В гостиной ее родителей стоял фарфоровый шкафчик. Там хранилась коллекция итальянской керамики, принадлежавшая ее матери. Помеченные фамильным гербом шкатулки и кувшины из Капо-ди-Монте, две миниатюры в позолоченных рамках: одна – украшенная жемчугом, с пришпиленным к ней позади локоном темных волос, золотой медальон, диадема с брильянтами. Когда она закончила университет, мать подарила ей печатку. Печатка была лазурная, с тем же глубоко вырезанным гербом, что и на керамике: она принадлежала еще ее бабушке. Лавровый венок, увенчанный диадемой. В самом центре венка – колос, оканчивающийся острой остью. В этом гербе было что-то скорее зловещее, чем романтическое. Она не любила это маленькое кольцо и никогда его не носила. И испытывала лишь раздражение, когда мать упоминала об их аристократических итальянских родственниках – Маласпига. Ее мать была маленькой энергичной женщиной, преданной мужу, и активным членом их общины. Катарина любила ее, хотя и осуждала за снобизм. О бабушке у нее сохранились довольно смутные воспоминания, относящиеся к раннему детству. Была она смуглая и щупленькая, почти всегда сидела в кресле, прикрыв пледом колени. Рассказывали, что она бежала из дому, чтобы выйти замуж за сына бедного торговца. Они поселились в Штатах, где он проявил незаурядные деловые способности, основав один из крупнейших мануфактурных магазинов на всем Западном побережье. Мать Катарины никогда не кичилась своим знатным происхождением, а когда вышла замуж за Ричарда Декстера, сына адвоката, то и вовсе перестала об этом упоминать. Только некоторые вещи, связанные с памятью бабушки, знатной итальянской аристократки, которая пожертвовала ради любви всем, что у нее было, еще хранились в доме. Катарина считала это забавной, но вполне безвредной сентиментальностью. Точно так же относилась она и к данному ей при крещении имени: Катарина Маласпига Декстер.
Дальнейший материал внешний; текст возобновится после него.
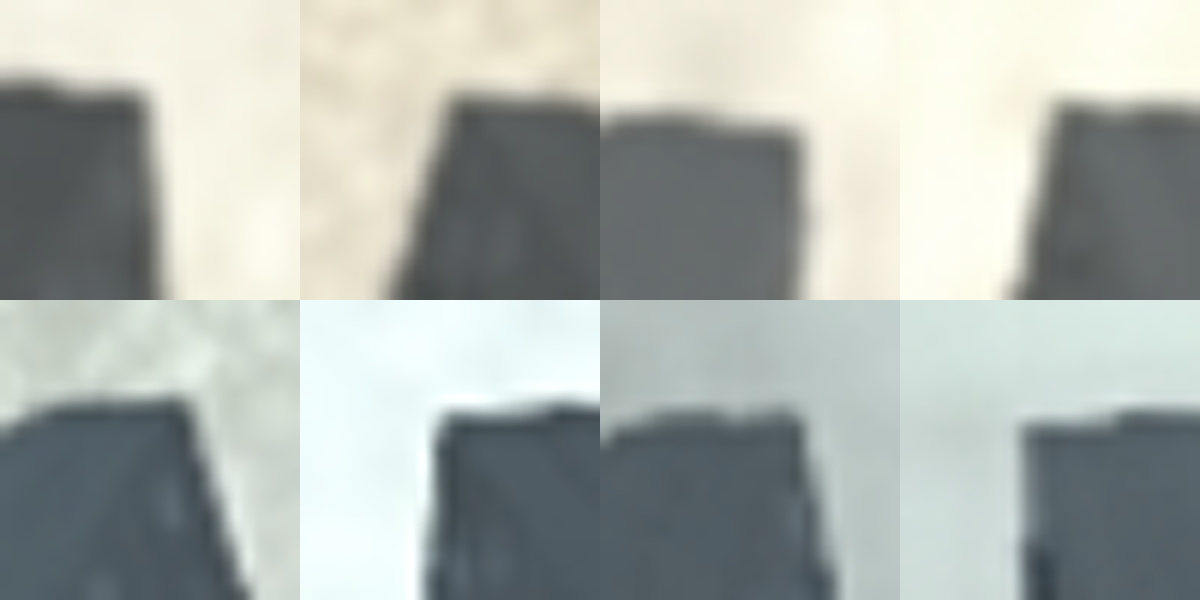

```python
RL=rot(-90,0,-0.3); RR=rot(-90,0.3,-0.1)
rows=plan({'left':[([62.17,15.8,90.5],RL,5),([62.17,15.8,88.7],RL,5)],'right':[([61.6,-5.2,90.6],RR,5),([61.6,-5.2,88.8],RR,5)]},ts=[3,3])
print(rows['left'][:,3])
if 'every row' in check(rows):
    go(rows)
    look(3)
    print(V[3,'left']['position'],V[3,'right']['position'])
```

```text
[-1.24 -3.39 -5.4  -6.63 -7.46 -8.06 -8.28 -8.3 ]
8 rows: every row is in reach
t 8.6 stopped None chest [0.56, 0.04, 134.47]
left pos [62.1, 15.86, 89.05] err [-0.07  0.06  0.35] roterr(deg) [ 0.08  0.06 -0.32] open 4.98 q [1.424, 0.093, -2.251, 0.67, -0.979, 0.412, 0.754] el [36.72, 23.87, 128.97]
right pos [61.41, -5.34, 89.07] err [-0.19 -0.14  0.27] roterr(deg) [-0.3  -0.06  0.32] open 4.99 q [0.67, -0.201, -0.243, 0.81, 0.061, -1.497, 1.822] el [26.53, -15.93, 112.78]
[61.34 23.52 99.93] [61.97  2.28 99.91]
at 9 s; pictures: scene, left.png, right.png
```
Об этом родстве упоминалось в одном из донесений Интерпола. Бен Харпер рассказал ей об этом случае. Итальянские таможенники задержали водителя грузовика, который прибыл в Геную с грузом антикварных товаров, предназначенных для отправки морем в Нью-Йорк. Один из таможенников опознал в нем контрабандиста, промышлявшего перевозкой наркотиков в Неаполе. Ни в его грузе, ни в одежде не нашли ничего подозрительного, и его товары были погружены на корабль. Водитель следовал до Маласпига. Итальянские полицейские провели тайное расследование в этом городе, но не нашли никакой видимой связи с контрабандной перевозкой наркотиков. Водителя там не знали; это был сонный, тесно сплоченный тосканский городок, где неохотно отвечали на вопросы чужаков и хранили потомственную верность своему герцогу.